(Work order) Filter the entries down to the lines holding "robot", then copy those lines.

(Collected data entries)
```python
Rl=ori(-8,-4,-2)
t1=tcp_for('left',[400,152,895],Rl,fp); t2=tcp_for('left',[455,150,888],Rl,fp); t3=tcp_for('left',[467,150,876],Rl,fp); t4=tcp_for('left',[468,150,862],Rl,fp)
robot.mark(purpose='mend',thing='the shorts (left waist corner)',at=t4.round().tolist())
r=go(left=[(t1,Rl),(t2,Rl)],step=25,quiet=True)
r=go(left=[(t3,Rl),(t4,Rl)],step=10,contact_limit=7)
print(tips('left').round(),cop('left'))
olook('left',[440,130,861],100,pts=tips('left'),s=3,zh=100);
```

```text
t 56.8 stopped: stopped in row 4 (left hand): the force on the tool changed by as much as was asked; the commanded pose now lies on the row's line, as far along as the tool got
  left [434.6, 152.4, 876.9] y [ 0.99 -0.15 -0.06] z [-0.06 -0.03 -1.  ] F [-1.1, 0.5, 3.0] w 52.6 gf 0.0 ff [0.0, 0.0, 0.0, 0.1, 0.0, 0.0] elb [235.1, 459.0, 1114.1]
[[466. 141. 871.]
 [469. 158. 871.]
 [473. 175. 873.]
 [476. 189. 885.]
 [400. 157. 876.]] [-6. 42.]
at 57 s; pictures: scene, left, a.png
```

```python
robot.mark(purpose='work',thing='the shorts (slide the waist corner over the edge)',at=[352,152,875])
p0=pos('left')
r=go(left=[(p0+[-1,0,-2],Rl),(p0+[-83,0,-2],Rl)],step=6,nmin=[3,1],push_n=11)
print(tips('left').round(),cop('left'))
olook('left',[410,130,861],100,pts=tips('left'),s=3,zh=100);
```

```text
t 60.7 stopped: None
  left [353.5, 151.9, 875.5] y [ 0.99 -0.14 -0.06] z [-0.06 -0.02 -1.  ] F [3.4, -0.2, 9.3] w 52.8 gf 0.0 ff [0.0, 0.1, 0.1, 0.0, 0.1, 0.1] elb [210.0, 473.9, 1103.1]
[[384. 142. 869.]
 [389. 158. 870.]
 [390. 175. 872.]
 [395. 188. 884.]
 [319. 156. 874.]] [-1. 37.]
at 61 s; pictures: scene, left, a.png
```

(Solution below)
robot.mark(purpose='mend',thing='the shorts (left waist corner)',at=t4.round().tolist())
robot.mark(purpose='work',thing='the shorts (slide the waist corner over the edge)',at=[352,152,875])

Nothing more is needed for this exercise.